Rather than sequence concatenation, We concatenate the conditional context and noise context in channel dimension, thereby mitigating the context perception disruption. The new format can be represented as: \[ \begin{aligned} \mathrm{LCU}^{++} & =\left\{\left\{T_1, T_2, \ldots, T_m\right\},\left\{V_1^{++}, V_2^{++}, \ldots, V_m^{++}\right\}\right\} \\ V^{++} & \left.=\left\{I^1 ; M^1 ; X_t^1\right],\left[I^2 ; M^2 ; X_t^2\right], \ldots,\left[I^N ; M^N ; X_t^N\right]\right\} \end{aligned} \] In each condition unit, the input image, mask, and noise are concatenated along the channel dimension to form the CU feature map. These CU feature maps are mapped to sequential tokens through the x-embed layer. Next, all CU tokens are concatenated to serve as the inputs of the transformer layer.

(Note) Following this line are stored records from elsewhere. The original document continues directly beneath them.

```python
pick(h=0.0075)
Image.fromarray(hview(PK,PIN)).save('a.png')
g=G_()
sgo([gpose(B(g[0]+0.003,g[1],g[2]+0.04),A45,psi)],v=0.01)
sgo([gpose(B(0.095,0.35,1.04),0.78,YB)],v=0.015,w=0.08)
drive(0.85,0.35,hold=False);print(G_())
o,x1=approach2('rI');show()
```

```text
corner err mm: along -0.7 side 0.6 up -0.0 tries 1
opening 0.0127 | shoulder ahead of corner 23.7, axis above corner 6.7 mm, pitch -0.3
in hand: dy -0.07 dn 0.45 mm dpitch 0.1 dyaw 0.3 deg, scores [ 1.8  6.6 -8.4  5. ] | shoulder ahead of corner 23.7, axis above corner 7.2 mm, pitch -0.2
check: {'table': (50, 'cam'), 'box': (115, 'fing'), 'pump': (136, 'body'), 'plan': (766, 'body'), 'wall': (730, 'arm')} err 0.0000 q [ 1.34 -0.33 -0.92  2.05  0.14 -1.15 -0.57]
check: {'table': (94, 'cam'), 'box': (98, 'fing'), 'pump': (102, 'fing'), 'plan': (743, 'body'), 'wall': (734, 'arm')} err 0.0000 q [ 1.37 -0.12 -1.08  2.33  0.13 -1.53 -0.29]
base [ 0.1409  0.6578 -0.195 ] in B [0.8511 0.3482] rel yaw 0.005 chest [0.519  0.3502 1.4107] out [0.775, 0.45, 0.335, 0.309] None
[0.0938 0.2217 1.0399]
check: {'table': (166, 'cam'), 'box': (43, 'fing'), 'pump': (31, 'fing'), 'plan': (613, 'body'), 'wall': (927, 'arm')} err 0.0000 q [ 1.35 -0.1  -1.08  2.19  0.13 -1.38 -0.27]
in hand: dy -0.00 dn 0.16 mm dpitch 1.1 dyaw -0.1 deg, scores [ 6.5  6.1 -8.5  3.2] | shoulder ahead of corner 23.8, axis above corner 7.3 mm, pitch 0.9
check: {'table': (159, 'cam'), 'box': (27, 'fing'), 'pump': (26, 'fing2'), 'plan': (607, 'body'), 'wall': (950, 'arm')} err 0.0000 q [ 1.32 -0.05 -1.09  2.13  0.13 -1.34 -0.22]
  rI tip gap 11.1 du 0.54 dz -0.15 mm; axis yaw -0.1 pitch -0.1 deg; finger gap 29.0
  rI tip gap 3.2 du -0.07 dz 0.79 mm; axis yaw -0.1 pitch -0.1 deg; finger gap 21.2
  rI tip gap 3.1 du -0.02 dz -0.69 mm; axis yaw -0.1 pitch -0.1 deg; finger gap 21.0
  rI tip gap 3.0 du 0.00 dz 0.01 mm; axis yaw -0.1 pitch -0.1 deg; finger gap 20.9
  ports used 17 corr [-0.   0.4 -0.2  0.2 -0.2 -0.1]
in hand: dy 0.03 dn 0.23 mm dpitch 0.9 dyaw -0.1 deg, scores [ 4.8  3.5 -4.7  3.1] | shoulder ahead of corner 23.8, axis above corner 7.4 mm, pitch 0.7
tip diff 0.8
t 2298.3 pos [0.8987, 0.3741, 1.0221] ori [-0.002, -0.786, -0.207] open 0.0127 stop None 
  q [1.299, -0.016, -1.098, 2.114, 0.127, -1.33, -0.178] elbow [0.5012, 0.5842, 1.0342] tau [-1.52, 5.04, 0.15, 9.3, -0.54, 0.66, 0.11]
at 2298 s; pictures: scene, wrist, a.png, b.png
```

We design a novel and effective objective to optimize the training process. Given the input images \(I^i, i \in\{1,2, \ldots, N\}\) and the target output image \(I^o\), the noisy latent space \(\mathbf{x}_t=\left\{X_t^i\right\}, i \in\) \(\{1, \ldots, N\}\) can be constructed using a linear interpolation method from \(\left\{I^1, I^2, \ldots, I^{N-1}, I^o\right\}\). Here, \(I^N\) represents the sample that needs to be modified by the model. For editing tasks, this sample is the one to be edited. For reference generation tasks, this sample is an all-zero sample. The model is trained to predict the velocity \(\mathbf{u}_t=d \mathbf{x}_t / d_t\), guiding the sample \(\mathbf{x}_t\) towards the sample \(\mathbf{x}_1\). The training objective is to minimize the mean squared error between the predicted velocity \(\mathbf{v}_t\) and the ground truth velocity \(\mathbf{u}_t\), expressed as the loss function:
\[ \begin{aligned} \mathcal{L} & =\mathbb{E}_{t, \mathbf{x}_0, \mathbf{x}_1}\left\|\mathbf{v}_t-\mathbf{u}_t\right\|^2 . \\ & =\sum_{N-1}^{i=0} \mathbb{E}_{t, \mathbf{x}_0, \mathbf{x}_1}\left\|\mathbf{v}_t^i-\mathbf{u}_t^i\right\|^2+\mathbb{E}_{t, \mathbf{x}_0, \mathbf{x}_1}\left\|\mathbf{v}_t^N-\mathbf{u}_t^N\right\|^2 \\ & =\mathcal{L}_{\mathrm{ref}}+\mathcal{L}_{\mathrm{tar}} \end{aligned} \]
where \(\mathcal{L}_{\text {ref }}\) represents the reconstruct loss of the first \(\mathrm{N}-1\) reference samples and is equal to 0 in 0 -ref tasks. \(\mathcal{L}_{\text {tar }}\) represents the loss of the target sample being predicted. In this way, the model possesses context-aware generation capabilities.